FRANKLIN, Tenn., Jan. 23, 2018 /PRNewswire/ -- Community Healthcare Trust Incorporated (NYSE: CHCT), (the "Company") provides an update on its activities during the fourth quarter of 2017.
Investments Closed in the Fourth Quarter of 2017
During the fourth quarter of 2017, the Company acquired six properties for an aggregate purchase price of approximately $40.2 million. The Company's expected returns on these investments range from approximately 9.0% to 10.5%. The Company funded its fourth quarter investments with net proceeds remaining from its equity offering completed in July 2017 and from proceeds from its revolving credit facility.
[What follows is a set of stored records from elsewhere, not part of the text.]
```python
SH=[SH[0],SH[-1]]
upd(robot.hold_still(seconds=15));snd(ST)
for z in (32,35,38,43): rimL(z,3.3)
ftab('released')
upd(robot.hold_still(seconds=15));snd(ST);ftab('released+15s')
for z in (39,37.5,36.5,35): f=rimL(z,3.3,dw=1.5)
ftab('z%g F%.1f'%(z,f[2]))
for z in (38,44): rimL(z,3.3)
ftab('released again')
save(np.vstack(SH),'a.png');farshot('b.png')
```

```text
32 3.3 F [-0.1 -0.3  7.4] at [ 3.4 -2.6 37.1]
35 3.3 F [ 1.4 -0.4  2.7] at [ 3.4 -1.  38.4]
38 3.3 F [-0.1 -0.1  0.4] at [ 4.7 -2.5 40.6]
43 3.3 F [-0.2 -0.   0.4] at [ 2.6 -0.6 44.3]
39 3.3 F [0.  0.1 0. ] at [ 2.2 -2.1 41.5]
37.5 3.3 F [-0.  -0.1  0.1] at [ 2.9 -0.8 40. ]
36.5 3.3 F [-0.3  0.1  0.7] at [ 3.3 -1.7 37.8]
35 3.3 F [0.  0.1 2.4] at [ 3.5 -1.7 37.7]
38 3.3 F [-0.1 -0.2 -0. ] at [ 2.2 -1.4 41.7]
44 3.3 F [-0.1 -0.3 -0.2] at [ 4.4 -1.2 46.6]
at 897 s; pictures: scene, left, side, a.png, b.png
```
Properties under Signed Contracts
The Company has one property under a definitive purchase agreement for an expected purchase price of approximately $6.6 million with an expected return of approximately 9%. The Company anticipates this property will close during the first quarter of 2018. However, the Company is currently performing due diligence procedures customary for this type of transaction and cannot provide assurance as to the timing of when, or whether, this transaction will actually close.
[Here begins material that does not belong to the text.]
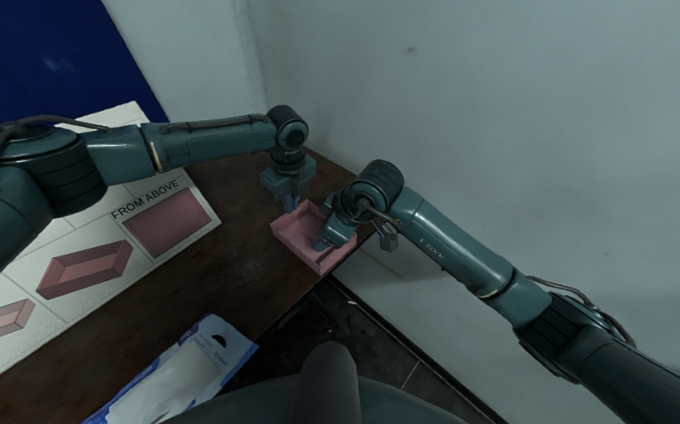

The Company also has three properties under definitive purchase agreements, to be acquired after completion and occupancy, for an aggregate expected purchase price of approximately $40.4 million. The Company expects to close on one of these properties sometime in the first half of 2018 and expects to close on the remaining two properties sometime in the second half of 2018. The Company's expected aggregate return on these investments ranges up to approximately 11%. However, the Company cannot provide assurance as to the timing of when, or whether, these transactions will actually close.
The Company anticipates funding its properties under contract with cash from operations and through proceeds from its credit facility.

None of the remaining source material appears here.